Several of our customers have recently attached their semi-flexible solar panels using nuts and bolts.
Here is what they did:
1. Place the solar panel on the canvas and mark the grommet holes on the canvas.
2. Glue a vinyl disk about 2 inches in diameter to the underside of the canvas at points where attaching bolts will be placed.
3. Puncture a hole in the fabric through the vinyl.
4. Place a 1 inch diameter or greater plastic or stainless fender washer on a 10-24 or similar stainless bolt and pass it through the canvas.
5. Place another fender washer on the bolt on top of the canvas and secure with a nut.
At this point, you have a reinforced canvas sandwiched between two fender washers.
6. Pass the bolt through the solar panel grommet and secure with an acorn nut.
7. Repeat for each solar panel grommet.
See diagram below for details.
On the installation shown above, the solar wires were run through the channel used to attach the canvas to the frame thus hiding most of the wiring.
The excellent performance of our semi-flexible solar panels is opening up new ways to easily implement solar systems on cruising boats. There are several ways to attach our flexible solar panels to a canvas bimini top. Here are some creative ideas our customers have implemented:
1. Zipper solar panels directly to the bimini canvas - Stitch zippers along the sides of the solar panel using an industrial sewing machine. Stitch the mating zipper onto the bimini top with a flap to cover the zipper to protect it from UV rays. Zip the panel onto the bimini and run the wires as necessary. See picture to the right.

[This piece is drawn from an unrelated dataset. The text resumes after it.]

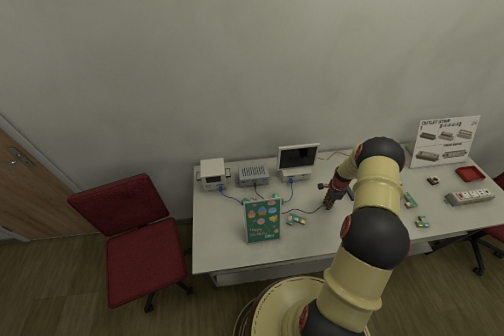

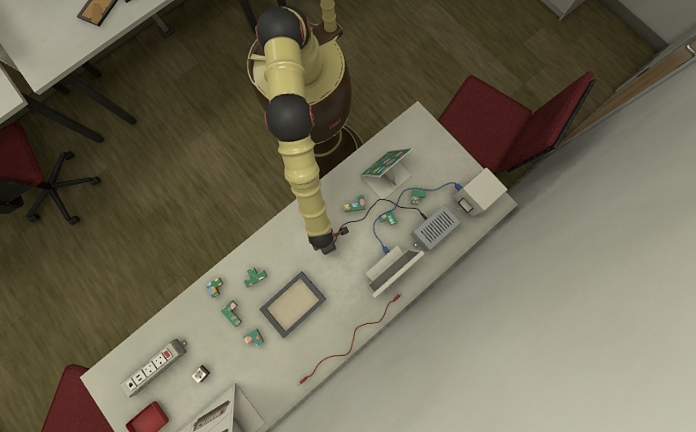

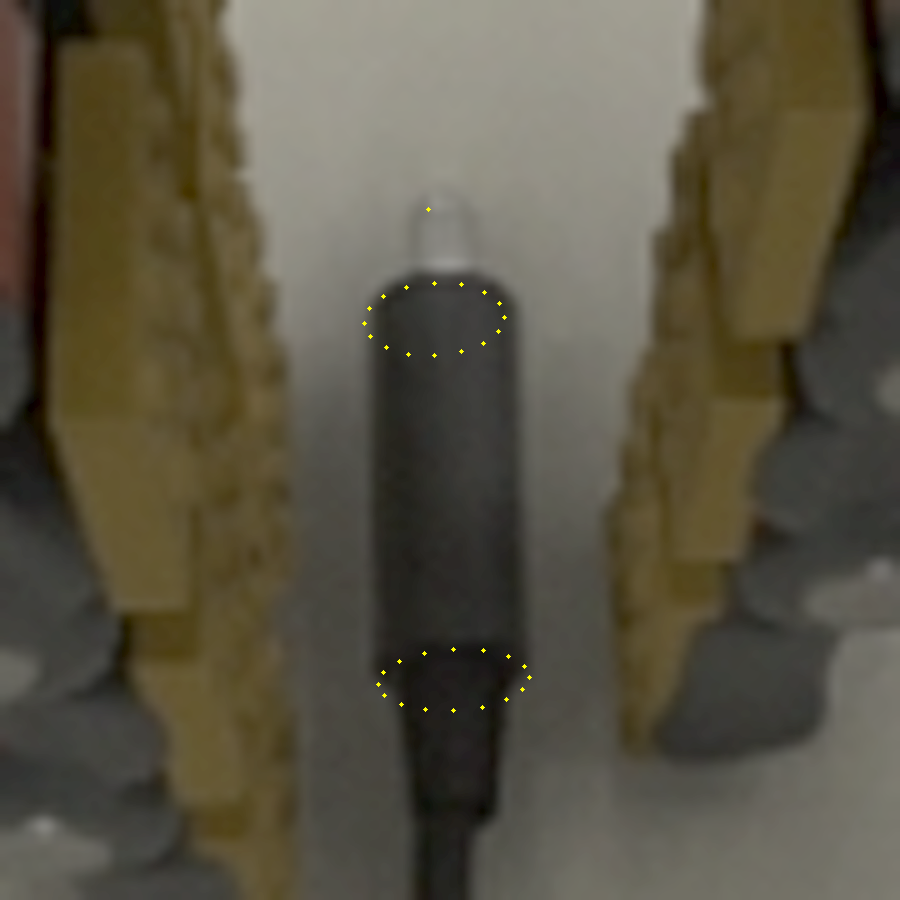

2. Attach solar panels to canvas and zipper canvas to the bimini canvas - Panels can be attached to a piece of canvas using zippers, snaps or grommets. Sleeves can be sewn into canvas to hide and protect the wires. The canvas with the solar panels can then be attached to the bimini canvas using zippers.
3. Attach solar panels to the bimini canvas using snaps or grommets - Our flexible solar panels come with 4 or 6 sets of grommets installed. These grommets can be used to stitch the panels directly to the bimini canvas. Alternatively, these grommets can be drilled out and replaced with snaps. The mating snaps can be installed in the bimini canvas so the panels can be simply be snapped into place.
4. Attach solar panels to the bimini canvas using outdoor Velcro (hook and loop) - Stitch or glue the Velcro to the back of the panel and stitch the mating Velcro to the bimini canvas. Panels can be easily removed for storage.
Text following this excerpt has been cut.